The oldest and most important festival in China is the Spring Festival, which marks a new year on the lunar calendar. The Spring Festival represents the desire for a new life.

It's called the Spring Festival because it marks the beginning of spring and the end of winter.
Throughout history, the Spring Festival had different names at different times. By far the most popular name is 'Yuan Dan', which means 'beginning' and 'morning', implying the beginning of a new spring and a new year. In the past the actual time of the Spring Festival also varied. During the Han Dynasty the beginning of spring was the Spring Festival, but during the Northern and Southern Dynasty, the entire spring was viewed as the Spring Festival. After 1949, it was decided that January 1st on the solar calendar would be 'Yuan Dan' and January 1st on the lunar calendar would be the Spring Festival.

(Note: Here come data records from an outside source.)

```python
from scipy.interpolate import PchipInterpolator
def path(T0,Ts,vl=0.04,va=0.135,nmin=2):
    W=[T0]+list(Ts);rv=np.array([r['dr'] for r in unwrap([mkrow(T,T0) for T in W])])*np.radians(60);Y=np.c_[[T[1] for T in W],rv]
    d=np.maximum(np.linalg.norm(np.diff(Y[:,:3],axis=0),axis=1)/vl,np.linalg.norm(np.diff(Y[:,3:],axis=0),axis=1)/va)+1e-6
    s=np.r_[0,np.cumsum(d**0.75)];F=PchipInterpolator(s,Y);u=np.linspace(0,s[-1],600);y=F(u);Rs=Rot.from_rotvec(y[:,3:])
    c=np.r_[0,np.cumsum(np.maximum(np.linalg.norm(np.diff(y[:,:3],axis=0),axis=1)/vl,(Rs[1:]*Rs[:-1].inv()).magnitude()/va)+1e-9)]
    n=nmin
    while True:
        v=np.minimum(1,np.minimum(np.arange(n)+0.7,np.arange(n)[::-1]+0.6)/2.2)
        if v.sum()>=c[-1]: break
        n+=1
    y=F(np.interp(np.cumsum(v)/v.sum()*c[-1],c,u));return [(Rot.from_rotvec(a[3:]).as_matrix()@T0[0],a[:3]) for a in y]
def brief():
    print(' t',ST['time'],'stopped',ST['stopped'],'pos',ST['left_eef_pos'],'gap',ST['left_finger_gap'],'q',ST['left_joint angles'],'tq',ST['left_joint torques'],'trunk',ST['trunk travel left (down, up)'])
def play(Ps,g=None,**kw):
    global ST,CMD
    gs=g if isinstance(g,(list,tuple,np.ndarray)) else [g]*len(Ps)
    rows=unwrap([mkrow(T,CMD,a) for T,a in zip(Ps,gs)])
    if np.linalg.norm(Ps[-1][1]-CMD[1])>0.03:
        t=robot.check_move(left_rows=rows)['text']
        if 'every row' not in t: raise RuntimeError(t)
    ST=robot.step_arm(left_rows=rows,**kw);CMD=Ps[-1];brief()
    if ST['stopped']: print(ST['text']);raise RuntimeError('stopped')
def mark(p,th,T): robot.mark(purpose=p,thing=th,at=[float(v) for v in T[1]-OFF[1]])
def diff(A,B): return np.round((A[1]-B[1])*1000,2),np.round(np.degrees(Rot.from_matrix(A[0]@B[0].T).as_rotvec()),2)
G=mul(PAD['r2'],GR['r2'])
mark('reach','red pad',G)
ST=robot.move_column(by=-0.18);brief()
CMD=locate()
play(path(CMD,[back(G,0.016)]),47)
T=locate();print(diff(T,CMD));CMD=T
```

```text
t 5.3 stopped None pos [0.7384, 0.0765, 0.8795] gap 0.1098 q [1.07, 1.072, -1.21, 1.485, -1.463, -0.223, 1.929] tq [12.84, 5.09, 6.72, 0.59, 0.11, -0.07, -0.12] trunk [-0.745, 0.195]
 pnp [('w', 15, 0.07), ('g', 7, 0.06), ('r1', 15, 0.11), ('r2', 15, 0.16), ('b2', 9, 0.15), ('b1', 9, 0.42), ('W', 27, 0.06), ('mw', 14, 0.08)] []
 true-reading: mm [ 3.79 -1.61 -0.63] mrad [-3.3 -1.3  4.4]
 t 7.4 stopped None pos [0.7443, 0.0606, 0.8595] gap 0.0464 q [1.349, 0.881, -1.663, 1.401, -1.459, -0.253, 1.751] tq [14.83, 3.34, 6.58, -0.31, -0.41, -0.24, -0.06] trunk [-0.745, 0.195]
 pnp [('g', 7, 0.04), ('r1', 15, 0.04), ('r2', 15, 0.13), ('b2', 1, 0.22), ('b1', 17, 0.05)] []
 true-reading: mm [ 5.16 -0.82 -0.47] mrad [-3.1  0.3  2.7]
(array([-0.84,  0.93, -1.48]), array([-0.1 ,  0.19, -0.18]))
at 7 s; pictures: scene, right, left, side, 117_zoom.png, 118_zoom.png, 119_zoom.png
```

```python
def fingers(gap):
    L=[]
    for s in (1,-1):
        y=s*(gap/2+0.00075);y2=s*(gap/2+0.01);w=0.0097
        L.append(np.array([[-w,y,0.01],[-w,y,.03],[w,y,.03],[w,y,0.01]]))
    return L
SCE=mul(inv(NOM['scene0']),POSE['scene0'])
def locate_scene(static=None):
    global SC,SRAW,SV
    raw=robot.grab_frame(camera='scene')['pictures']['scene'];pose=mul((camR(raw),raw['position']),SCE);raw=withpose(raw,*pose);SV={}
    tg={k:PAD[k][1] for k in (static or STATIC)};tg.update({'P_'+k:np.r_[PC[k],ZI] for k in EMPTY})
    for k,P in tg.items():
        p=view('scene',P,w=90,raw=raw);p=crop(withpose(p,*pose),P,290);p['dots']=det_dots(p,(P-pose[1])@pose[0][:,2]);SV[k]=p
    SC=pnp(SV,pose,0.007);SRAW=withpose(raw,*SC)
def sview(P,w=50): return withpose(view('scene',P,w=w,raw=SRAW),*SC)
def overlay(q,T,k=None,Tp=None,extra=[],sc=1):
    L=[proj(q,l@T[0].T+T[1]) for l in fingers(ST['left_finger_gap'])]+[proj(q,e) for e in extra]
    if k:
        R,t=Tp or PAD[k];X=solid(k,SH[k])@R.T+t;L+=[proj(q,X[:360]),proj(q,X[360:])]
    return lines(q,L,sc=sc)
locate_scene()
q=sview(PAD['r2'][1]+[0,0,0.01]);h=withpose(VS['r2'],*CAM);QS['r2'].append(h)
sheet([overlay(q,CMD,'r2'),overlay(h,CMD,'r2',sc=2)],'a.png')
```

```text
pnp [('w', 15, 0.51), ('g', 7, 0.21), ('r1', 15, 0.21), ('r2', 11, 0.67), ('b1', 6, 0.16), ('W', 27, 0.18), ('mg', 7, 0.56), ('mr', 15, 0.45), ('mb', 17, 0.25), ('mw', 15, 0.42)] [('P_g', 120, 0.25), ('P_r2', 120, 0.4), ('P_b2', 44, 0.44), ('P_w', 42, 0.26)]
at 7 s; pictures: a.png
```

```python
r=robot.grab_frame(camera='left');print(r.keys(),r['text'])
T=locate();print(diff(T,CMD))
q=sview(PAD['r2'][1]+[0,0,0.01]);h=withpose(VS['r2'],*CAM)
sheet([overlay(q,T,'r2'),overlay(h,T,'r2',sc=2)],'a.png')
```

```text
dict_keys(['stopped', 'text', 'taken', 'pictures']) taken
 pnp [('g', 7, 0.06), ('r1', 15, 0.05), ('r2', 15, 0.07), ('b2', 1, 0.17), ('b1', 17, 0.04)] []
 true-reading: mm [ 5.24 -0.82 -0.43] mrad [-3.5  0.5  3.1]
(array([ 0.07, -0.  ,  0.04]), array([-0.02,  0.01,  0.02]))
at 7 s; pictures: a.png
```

Although the climax of the Spring Festival usually refers to the first day of January on the lunar calendar and the night previous, the New Year season extends from the middle of the 12th month of the previous year to the middle of the first month of the lunar New Year. The Lantern Festival marks the end of the New Year season and life once again settles into a routine.

There are many celebrations during the Spring Festival including the worship of gods and the Buddha, paying respects to the ancestors, general house cleaning, welcoming the god of wealth and sending away hungry ghosts.